Segredo do casamento é valorizar o outro em meio ao caos

Marcella Franco

Namoro é um negócio tão legal, mas tão legal, que a gente não tolera que algo tão legal esteja acontecendo com a nossa vida, e, então, a gente vai lá e destrói o namoro. E como é que a gente destrói o namoro? Transformando-o em casamento. E, na verdade nem precisa casar de verdade para destruir o namoro, envolver as famílias, a Justiça, Deus – não, só precisa mesmo é ir morar junto e dividir o mesmo espaço. A tal união das escovas de dentes tem poder explosivo igual ou maior que o da certidão lavrada em cartório.

A ver: agora a gente vai brigar não só por aquelas coisas todas que a gente já brigava. Agora, a gente vai brigar também por mais um montão de coisas novas, sendo algumas delas coisas que a gente nem sabia que existiam, que dirá que dava para brigar sobre. Mal posso esperar. Vai ter discussão por causa da louça suja. Da lista de mercado. Do rolo de papel higiênico para frente ou para trás.

A gente vai se controlar bem mais, também. Não só o controle daquelas coisas que todo casal tem ciúme, tipo saídas com os amigos com voltas no dia seguinte, ou o celular que não para de apitar com mensagens chegando em todos os aplicativos possíveis. Essas já são de praxe. Agora, a nova modalidade de ciúme vai ser sobre o tempo passado em frente à TV sem inclusão do parceiro. Ou mesmo o inédito controle sobre o tempo do banho ou do cocô alheios. Como se a TV, a privada ou o chuveiro fossem assustadoras ameaças à ordem e à felicidade de um relacionamento.

O problema maior do morar em uma mesma casa é que, com toda uma carta de assuntos para se bater boca novinha em folha à disposição, é uma tentação ao casal deixar de prestar atenção nas coisas divertidas. Se ficarem de muita picuinha, deixarão de ver que aqueles momentos pelos quais costumavam ter que esperar a semana inteirinha para acontecer agora estão ali, à disposição, para serem vividos todos os dias. Dividindo o mesmo teto, toda noite é noite de maratona Netflix. Qualquer hora é hora de campeonato de quem faz o outro ter mais orgasmos.

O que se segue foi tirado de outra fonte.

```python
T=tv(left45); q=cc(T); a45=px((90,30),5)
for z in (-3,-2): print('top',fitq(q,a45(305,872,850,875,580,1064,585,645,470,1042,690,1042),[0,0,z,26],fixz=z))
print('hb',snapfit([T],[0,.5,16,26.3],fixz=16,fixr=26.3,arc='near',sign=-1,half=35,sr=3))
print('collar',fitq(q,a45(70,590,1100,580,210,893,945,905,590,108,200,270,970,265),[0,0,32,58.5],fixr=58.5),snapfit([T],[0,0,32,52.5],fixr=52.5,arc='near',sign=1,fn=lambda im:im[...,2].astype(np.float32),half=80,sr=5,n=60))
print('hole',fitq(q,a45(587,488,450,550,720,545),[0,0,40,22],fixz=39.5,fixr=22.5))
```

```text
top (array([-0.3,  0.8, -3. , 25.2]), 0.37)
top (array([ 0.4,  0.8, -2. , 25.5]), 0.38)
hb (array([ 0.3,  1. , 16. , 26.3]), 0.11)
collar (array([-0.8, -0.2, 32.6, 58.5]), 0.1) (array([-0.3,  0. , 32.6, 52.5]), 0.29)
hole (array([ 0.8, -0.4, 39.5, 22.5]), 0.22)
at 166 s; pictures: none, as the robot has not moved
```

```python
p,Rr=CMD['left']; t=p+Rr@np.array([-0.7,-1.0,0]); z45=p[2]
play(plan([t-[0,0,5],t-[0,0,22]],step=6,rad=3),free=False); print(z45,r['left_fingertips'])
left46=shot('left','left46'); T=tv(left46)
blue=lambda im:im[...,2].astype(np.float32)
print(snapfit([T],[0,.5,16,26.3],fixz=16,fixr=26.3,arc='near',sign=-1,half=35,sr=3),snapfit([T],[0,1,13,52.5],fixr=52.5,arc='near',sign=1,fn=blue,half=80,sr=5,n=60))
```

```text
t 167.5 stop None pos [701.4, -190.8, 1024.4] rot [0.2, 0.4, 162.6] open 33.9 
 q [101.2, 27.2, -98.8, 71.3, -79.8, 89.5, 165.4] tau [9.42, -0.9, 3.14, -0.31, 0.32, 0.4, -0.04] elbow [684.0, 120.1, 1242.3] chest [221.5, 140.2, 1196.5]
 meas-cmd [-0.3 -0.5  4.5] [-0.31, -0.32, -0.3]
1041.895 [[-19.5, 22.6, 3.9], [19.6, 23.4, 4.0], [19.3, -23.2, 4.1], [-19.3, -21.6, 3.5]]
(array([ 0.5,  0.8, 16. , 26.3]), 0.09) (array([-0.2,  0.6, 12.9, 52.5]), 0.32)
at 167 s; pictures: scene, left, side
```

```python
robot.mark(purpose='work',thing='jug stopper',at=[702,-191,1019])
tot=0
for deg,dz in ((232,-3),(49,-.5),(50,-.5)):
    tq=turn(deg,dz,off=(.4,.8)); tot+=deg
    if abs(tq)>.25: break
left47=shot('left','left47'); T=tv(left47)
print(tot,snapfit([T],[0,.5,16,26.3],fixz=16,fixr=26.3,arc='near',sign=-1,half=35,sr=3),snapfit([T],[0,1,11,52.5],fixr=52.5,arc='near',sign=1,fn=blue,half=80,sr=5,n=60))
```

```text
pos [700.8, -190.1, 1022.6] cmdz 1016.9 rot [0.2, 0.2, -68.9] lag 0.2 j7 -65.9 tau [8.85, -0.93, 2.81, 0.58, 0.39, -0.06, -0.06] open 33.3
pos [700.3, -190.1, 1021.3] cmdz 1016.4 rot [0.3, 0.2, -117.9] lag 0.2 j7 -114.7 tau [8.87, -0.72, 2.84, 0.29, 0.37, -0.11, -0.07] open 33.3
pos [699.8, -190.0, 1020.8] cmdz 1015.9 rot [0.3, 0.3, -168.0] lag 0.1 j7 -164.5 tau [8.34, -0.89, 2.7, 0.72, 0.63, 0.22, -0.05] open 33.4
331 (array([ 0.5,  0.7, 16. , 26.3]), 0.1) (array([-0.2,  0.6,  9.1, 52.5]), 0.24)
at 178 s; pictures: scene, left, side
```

Ninguém está dizendo que vai ser fácil o tempo todo. Fora os desentendimentos, tem-se os outros pequenos ônus da convivência diária com um ser diferente (e talvez não tão evoluído quanto) de você. As escatologias, por exemplo. Quem já dormiu comigo, vestido ou pelado, sabe que sou uma pessoa que tem gases – e este é um assunto tabu em qualquer casamento, sejamos honestos. É praticamente o Voldemort da vida conjugal, aquele-de-quem-não-falamos-o-nome.

Tenho a sorte de que, desde que fui habitar o mesmo espaço que minha alma gêmea, vim parar em um bairro onde aviões passam voando muito baixo. O que, por um lado, atrapalha o sono de maneira impensável, por outro facilita o alívio e o desconforto intestinais de maneira praticamente incógnita. Aqui em Moema, a gente aproveita os pousos e as decolagens a cada três minutos para, sempre que se faz necessário, mixar o som de um pum com o do Airbus na janela. Só vi vantagens.

A perda de privacidade também pode ser outro ponto de tensão entre noivo e noiva, afinal, quem é que um dia sonhou com este momento, em que é preciso depender da agenda do outro para realizar tarefas tão mundanas quanto cortar as unhas do pé, escutar sertanejo ou mesmo se masturbar em frente ao computador? “Olha, amor, como eu sou legal, marquei para você esse curso de uma semana no interior, enquanto eu prometo ficar aqui morrendo de saudade”. Sorriso escroto, risada maligna.

Morar junto é tão desafiador que, ao invés de balde de gelo e abridor de vinho, as pessoas deveriam dar de presente ao novo casal alguns itens muito mais úteis no dia a dia, tipo: incentivo, serenidade, maturidade. Porque não há nada tão gostoso e trabalhoso ao mesmo tempo em todo o mundo. Por trás de uma fechadura em comum, é necessário expandir e estreitar o foco, simultaneamente – primeiro, para que a relação não se perca em discordâncias miúdas, e, segundo, para que não se mate o amor maior, perdido diante de um cotidiano tão vasto.

O segredo do casamento talvez esteja em valorizar tudo aquilo que no outro nos satisfaz, e que também nos enlouquece. Na alegria, na tristeza, no caos, no dia de faxina. É ir deitar, constantemente e lado a lado, e analisar as horas vividas como um bônus perto de quem deliberadamente escolhemos, sendo que havia tantas outras opções à disposição. É sentir-se, vez ou outra, apavorado, com profundo medo de perder aquela pessoa, porque não existiria, em todo mundo, ninguém com quem morar junto funcionaria tão bem.